1-XI

There was widespread and justified excitement on Saturday morning when Burnley’s team sheet for their game at Liverpool was published. As confirmed by the excellent @squadnos, Sean Dyche was the first manager to select a Premier League side with each squad number from one to 11 represented since Charlton Athletic did it on August 22, 1998, a gap of 8,400 days. Such a big gap, in fact that three of the players who started at Anfield (Harvey Elliot, Dwight McNeil and Trent Alexander-Arnold) hadn’t been born as Charlton romped to a 5-0 home win against Southampton. Some people will correctly remember this as the “Clive Mendonca hat-trick game”, others will continue to incorrectly think that he scored his only ever Premier League hat-trick on the opening weekend.
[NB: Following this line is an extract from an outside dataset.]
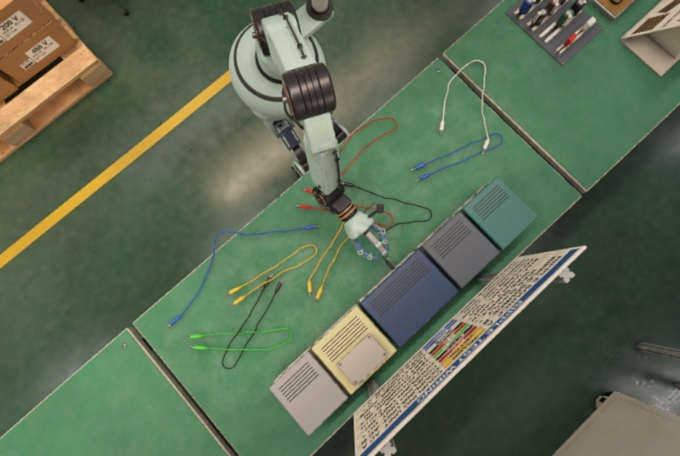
What happened next? Charlton brought Steve Brown (number 12) into their starting XI for their third match, a respectable 0-0 draw away at league champions Arsenal (one of the four clubs to first wear numbers on their shirts, back in August 1928), but they ended the season in 18th place and were relegated. Tradition is nice and everything, but the near future matters more. Burnley have lost two out of two so far and unless the league start handing out bonus points for chronologically pleasing line-ups, they could be facing a season as difficult as Charlton did 23 years ago.


Wrong Feels Right

Romelu Lukaku wasted little time in confirming Chelsea had signed “the Serie A Romelu Lukaku” as he tormented Arsenal on Sunday via a devasting eight shots and three key passes. His goal came with his right foot, technically his weaker limb, and took him clear of two former Arsenal forwards (true) into fourth place in the all-time list of Premier League top scorers with their weaker foot. A category led for some time now by Robin van Persie, it looked like Sergio Aguero was nailed on to overtake him but now seems like a race between Lukaku and Harry Kane (incidentally the two top-scoring Premier League players born after the competition began in 1992) to leapfrog RVP.
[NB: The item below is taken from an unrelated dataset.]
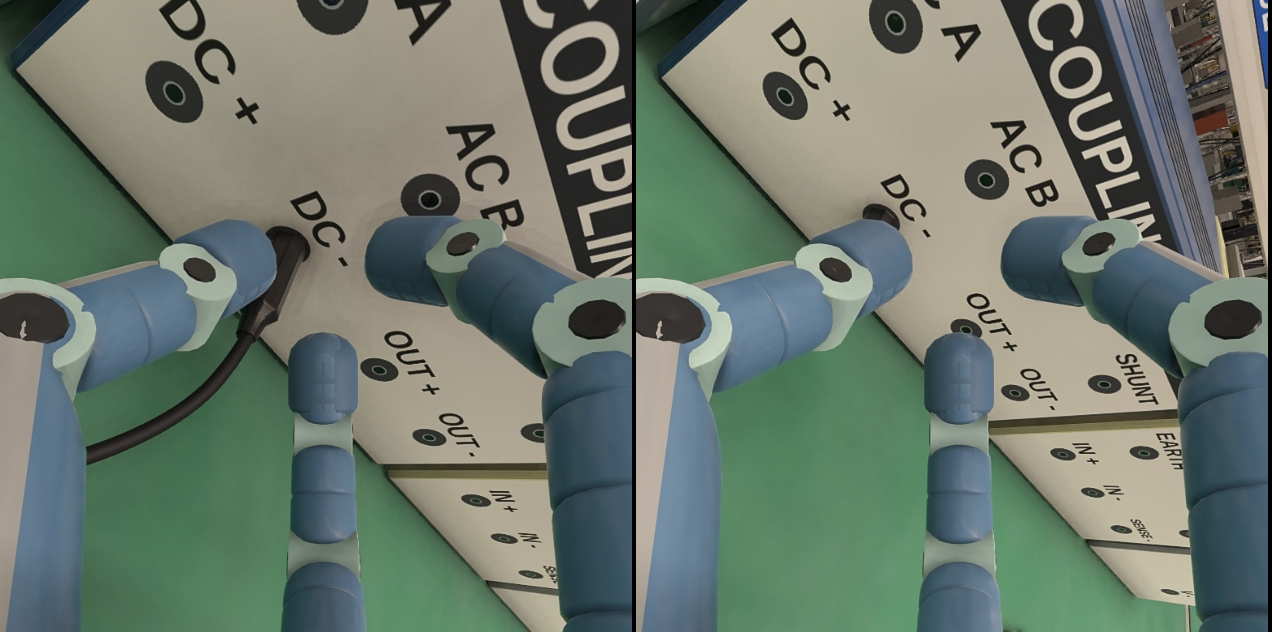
Premier League top scorers with weak foot

And to answer the inevitable question that always comes when we update this ranking, yes Alan Shearer only scored 20 of his 260 Premier League goals with his left foot. And yes, Robbie Fowler just misses out on the top six with 30 right-footed goals. And yes, Ian Marshall still has the highest matching left and right totals with 10 of each. Reason enough for a picture of his era-defining mane? Yes.

Ian Marshall mugshot

Rebounding

Relegation feels bleak when it happens, but longer term it can offer just the sort of reboot a club needs. As it stands, Fulham and West Brom are the top two in the Championship, Sheffield Wednesday and Wycombe are the top two in League One and Swindon are occupying one of the League Two promotion spots. As Alan Partridge once pointed out in a petrol station, “people bounce back.”

West Brom are a case in point. Fully revitalised under new manager Valérien Ismaël, they created chances worth 4.02 expected goals away at Blackburn on Saturday. That’s the second highest total in a single league game in England this season, and that one game represents 11% of their entire total in the Premier League in 2020-21. Yes, this is a different league, but it’s also a different coaching team and a different mindset. So far the results are more than promising.

West Brom xG race chart

Style Council

19 games into the 2021-22 and it’s time to take a look at how and where goalkeepers are taking their goal kicks and play the popular game “can we sense a manager’s approach from an incredibly specific dataset™?”

PL GKs
(doesn’t include Monday’s game between West Ham & Leicester)

Some trends that stand out:

  • Patrick Vieira has installed a ‘continental’ system at Crystal Palace, with Vicente Guaita leading the cumulative ranking for goal kicks played to a teammate within the penalty area. Why is it continental to do this? It just is.
  • You can’t get more continental than being champions of Europe and so Chelsea ‘keeper Edouard Mendy’s 100% inside the box rate is stylistically correct. One of the best passing goalkeepers in the division, Mendy refuses to play on easy mode and saves his raking deliveries for open play only.
  • Alex McCarthy loves looking for Moussa Djenepo and Adam Armstrong. Loves it.
  • The England national team’s two senior goalkeepers, Jordan Pickford and Nick Pope have played just two short goal kicks between them. Heritage is important.
  • Do you think Alisson is more trusting of the full back he has played lots of games with?
  • Ederson: always doing things differently. 40 years ago, that would have been the map of a goalkeeper with a groin strain who couldn’t kick the ball very hard. Times have changed.

Double Bubble

At this point last season Leicester City were top of the Premier League with two wins out of two and seven goals. Life was good, and Brendan Rodgers’ side duly spent the vast majority of the campaign in the top four, before slipping to fifth in the closing stages. 11 months on and West Ham are top of the Premier League with two wins out of two and eight goals. What does this admittedly tiny dataset tell us about the season to come?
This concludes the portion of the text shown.